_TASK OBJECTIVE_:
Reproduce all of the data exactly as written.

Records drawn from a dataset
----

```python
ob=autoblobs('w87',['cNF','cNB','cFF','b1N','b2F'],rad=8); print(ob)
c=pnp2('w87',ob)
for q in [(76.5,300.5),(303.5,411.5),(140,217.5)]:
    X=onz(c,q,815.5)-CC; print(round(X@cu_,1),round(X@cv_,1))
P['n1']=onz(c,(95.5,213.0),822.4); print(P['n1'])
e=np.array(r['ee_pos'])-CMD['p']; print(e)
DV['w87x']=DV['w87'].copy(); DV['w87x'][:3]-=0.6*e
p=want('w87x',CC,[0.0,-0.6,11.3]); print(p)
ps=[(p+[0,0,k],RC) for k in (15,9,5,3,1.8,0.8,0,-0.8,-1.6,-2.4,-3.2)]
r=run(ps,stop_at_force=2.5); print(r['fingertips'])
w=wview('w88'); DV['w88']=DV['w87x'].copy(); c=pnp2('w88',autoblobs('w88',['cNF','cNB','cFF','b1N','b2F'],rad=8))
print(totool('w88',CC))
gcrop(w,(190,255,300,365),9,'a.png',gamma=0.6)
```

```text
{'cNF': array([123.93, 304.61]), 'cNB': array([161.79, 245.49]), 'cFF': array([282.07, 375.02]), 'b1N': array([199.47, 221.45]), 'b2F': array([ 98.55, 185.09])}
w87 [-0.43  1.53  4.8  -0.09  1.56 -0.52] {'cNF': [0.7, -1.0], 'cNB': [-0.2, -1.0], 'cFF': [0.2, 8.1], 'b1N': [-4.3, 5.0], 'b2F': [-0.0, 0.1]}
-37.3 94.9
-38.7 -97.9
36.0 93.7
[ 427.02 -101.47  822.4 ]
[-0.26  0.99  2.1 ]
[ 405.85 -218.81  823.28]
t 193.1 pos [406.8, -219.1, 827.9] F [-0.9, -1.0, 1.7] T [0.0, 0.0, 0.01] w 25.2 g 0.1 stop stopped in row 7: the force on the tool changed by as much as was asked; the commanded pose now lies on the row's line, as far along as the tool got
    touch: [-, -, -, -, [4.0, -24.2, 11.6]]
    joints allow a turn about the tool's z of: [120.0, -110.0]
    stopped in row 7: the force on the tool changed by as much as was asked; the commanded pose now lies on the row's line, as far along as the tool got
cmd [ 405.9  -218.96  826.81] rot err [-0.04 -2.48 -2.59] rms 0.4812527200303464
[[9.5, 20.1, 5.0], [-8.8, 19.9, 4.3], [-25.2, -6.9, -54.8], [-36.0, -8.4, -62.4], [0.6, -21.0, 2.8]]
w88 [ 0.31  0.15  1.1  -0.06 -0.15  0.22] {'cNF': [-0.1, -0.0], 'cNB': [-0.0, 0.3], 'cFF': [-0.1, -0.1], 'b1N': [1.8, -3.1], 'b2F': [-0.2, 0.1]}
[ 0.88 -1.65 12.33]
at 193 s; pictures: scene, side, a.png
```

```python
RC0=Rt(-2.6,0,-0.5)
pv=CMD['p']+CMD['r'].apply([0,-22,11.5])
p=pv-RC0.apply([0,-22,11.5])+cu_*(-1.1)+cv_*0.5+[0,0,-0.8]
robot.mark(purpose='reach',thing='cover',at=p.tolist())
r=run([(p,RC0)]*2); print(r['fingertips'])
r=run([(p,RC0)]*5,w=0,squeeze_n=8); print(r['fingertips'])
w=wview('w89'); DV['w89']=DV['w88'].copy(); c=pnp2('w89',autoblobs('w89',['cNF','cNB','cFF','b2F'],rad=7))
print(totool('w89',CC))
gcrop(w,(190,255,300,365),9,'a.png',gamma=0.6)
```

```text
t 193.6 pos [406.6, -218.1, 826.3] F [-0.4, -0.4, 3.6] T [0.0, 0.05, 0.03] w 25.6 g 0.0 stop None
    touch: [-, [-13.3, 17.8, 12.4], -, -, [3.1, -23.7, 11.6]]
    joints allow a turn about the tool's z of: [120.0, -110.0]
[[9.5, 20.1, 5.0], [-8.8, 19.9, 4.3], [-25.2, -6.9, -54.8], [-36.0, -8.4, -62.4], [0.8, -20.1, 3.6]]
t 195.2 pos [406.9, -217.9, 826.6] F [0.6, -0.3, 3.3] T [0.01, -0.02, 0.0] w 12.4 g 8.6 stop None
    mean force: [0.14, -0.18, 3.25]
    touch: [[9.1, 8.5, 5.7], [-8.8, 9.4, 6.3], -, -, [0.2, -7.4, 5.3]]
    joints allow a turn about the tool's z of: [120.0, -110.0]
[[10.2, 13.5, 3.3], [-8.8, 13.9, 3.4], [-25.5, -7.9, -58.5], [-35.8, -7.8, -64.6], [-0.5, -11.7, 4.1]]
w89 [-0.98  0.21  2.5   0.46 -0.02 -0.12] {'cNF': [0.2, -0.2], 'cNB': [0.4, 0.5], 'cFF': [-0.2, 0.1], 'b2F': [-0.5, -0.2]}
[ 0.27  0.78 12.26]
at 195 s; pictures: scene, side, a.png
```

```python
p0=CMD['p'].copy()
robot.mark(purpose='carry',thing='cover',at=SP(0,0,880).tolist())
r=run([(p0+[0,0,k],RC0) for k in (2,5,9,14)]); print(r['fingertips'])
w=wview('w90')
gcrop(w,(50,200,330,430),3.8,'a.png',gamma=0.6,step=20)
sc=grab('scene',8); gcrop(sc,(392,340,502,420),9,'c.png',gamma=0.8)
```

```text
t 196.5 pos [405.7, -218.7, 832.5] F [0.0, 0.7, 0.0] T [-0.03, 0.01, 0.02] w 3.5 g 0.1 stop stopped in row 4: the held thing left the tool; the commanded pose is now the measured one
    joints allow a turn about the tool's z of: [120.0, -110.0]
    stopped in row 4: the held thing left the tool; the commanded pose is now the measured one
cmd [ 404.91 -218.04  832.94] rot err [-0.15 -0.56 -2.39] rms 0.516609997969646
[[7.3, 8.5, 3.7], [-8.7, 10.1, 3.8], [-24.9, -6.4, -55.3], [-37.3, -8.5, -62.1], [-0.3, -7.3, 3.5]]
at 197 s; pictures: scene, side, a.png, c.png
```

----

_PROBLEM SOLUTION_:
```python
ob=autoblobs('w87',['cNF','cNB','cFF','b1N','b2F'],rad=8); print(ob)
c=pnp2('w87',ob)
for q in [(76.5,300.5),(303.5,411.5),(140,217.5)]:
    X=onz(c,q,815.5)-CC; print(round(X@cu_,1),round(X@cv_,1))
P['n1']=onz(c,(95.5,213.0),822.4); print(P['n1'])
e=np.array(r['ee_pos'])-CMD['p']; print(e)
DV['w87x']=DV['w87'].copy(); DV['w87x'][:3]-=0.6*e
p=want('w87x',CC,[0.0,-0.6,11.3]); print(p)
ps=[(p+[0,0,k],RC) for k in (15,9,5,3,1.8,0.8,0,-0.8,-1.6,-2.4,-3.2)]
r=run(ps,stop_at_force=2.5); print(r['fingertips'])
w=wview('w88'); DV['w88']=DV['w87x'].copy(); c=pnp2('w88',autoblobs('w88',['cNF','cNB','cFF','b1N','b2F'],rad=8))
print(totool('w88',CC))
gcrop(w,(190,255,300,365),9,'a.png',gamma=0.6)
```

```text
{'cNF': array([123.93, 304.61]), 'cNB': array([161.79, 245.49]), 'cFF': array([282.07, 375.02]), 'b1N': array([199.47, 221.45]), 'b2F': array([ 98.55, 185.09])}
w87 [-0.43  1.53  4.8  -0.09  1.56 -0.52] {'cNF': [0.7, -1.0], 'cNB': [-0.2, -1.0], 'cFF': [0.2, 8.1], 'b1N': [-4.3, 5.0], 'b2F': [-0.0, 0.1]}
-37.3 94.9
-38.7 -97.9
36.0 93.7
[ 427.02 -101.47  822.4 ]
[-0.26  0.99  2.1 ]
[ 405.85 -218.81  823.28]
t 193.1 pos [406.8, -219.1, 827.9] F [-0.9, -1.0, 1.7] T [0.0, 0.0, 0.01] w 25.2 g 0.1 stop stopped in row 7: the force on the tool changed by as much as was asked; the commanded pose now lies on the row's line, as far along as the tool got
    touch: [-, -, -, -, [4.0, -24.2, 11.6]]
    joints allow a turn about the tool's z of: [120.0, -110.0]
    stopped in row 7: the force on the tool changed by as much as was asked; the commanded pose now lies on the row's line, as far along as the tool got
cmd [ 405.9  -218.96  826.81] rot err [-0.04 -2.48 -2.59] rms 0.4812527200303464
[[9.5, 20.1, 5.0], [-8.8, 19.9, 4.3], [-25.2, -6.9, -54.8], [-36.0, -8.4, -62.4], [0.6, -21.0, 2.8]]
w88 [ 0.31  0.15  1.1  -0.06 -0.15  0.22] {'cNF': [-0.1, -0.0], 'cNB': [-0.0, 0.3], 'cFF': [-0.1, -0.1], 'b1N': [1.8, -3.1], 'b2F': [-0.2, 0.1]}
[ 0.88 -1.65 12.33]
at 193 s; pictures: scene, side, a.png
```

```python
RC0=Rt(-2.6,0,-0.5)
pv=CMD['p']+CMD['r'].apply([0,-22,11.5])
p=pv-RC0.apply([0,-22,11.5])+cu_*(-1.1)+cv_*0.5+[0,0,-0.8]
robot.mark(purpose='reach',thing='cover',at=p.tolist())
r=run([(p,RC0)]*2); print(r['fingertips'])
r=run([(p,RC0)]*5,w=0,squeeze_n=8); print(r['fingertips'])
w=wview('w89'); DV['w89']=DV['w88'].copy(); c=pnp2('w89',autoblobs('w89',['cNF','cNB','cFF','b2F'],rad=7))
print(totool('w89',CC))
gcrop(w,(190,255,300,365),9,'a.png',gamma=0.6)
```

```text
t 193.6 pos [406.6, -218.1, 826.3] F [-0.4, -0.4, 3.6] T [0.0, 0.05, 0.03] w 25.6 g 0.0 stop None
    touch: [-, [-13.3, 17.8, 12.4], -, -, [3.1, -23.7, 11.6]]
    joints allow a turn about the tool's z of: [120.0, -110.0]
[[9.5, 20.1, 5.0], [-8.8, 19.9, 4.3], [-25.2, -6.9, -54.8], [-36.0, -8.4, -62.4], [0.8, -20.1, 3.6]]
t 195.2 pos [406.9, -217.9, 826.6] F [0.6, -0.3, 3.3] T [0.01, -0.02, 0.0] w 12.4 g 8.6 stop None
    mean force: [0.14, -0.18, 3.25]
    touch: [[9.1, 8.5, 5.7], [-8.8, 9.4, 6.3], -, -, [0.2, -7.4, 5.3]]
    joints allow a turn about the tool's z of: [120.0, -110.0]
[[10.2, 13.5, 3.3], [-8.8, 13.9, 3.4], [-25.5, -7.9, -58.5], [-35.8, -7.8, -64.6], [-0.5, -11.7, 4.1]]
w89 [-0.98  0.21  2.5   0.46 -0.02 -0.12] {'cNF': [0.2, -0.2], 'cNB': [0.4, 0.5], 'cFF': [-0.2, 0.1], 'b2F': [-0.5, -0.2]}
[ 0.27  0.78 12.26]
at 195 s; pictures: scene, side, a.png
```

```python
p0=CMD['p'].copy()
robot.mark(purpose='carry',thing='cover',at=SP(0,0,880).tolist())
r=run([(p0+[0,0,k],RC0) for k in (2,5,9,14)]); print(r['fingertips'])
w=wview('w90')
gcrop(w,(50,200,330,430),3.8,'a.png',gamma=0.6,step=20)
sc=grab('scene',8); gcrop(sc,(392,340,502,420),9,'c.png',gamma=0.8)
```

```text
t 196.5 pos [405.7, -218.7, 832.5] F [0.0, 0.7, 0.0] T [-0.03, 0.01, 0.02] w 3.5 g 0.1 stop stopped in row 4: the held thing left the tool; the commanded pose is now the measured one
    joints allow a turn about the tool's z of: [120.0, -110.0]
    stopped in row 4: the held thing left the tool; the commanded pose is now the measured one
cmd [ 404.91 -218.04  832.94] rot err [-0.15 -0.56 -2.39] rms 0.516609997969646
[[7.3, 8.5, 3.7], [-8.7, 10.1, 3.8], [-24.9, -6.4, -55.3], [-37.3, -8.5, -62.1], [-0.3, -7.3, 3.5]]
at 197 s; pictures: scene, side, a.png, c.png
```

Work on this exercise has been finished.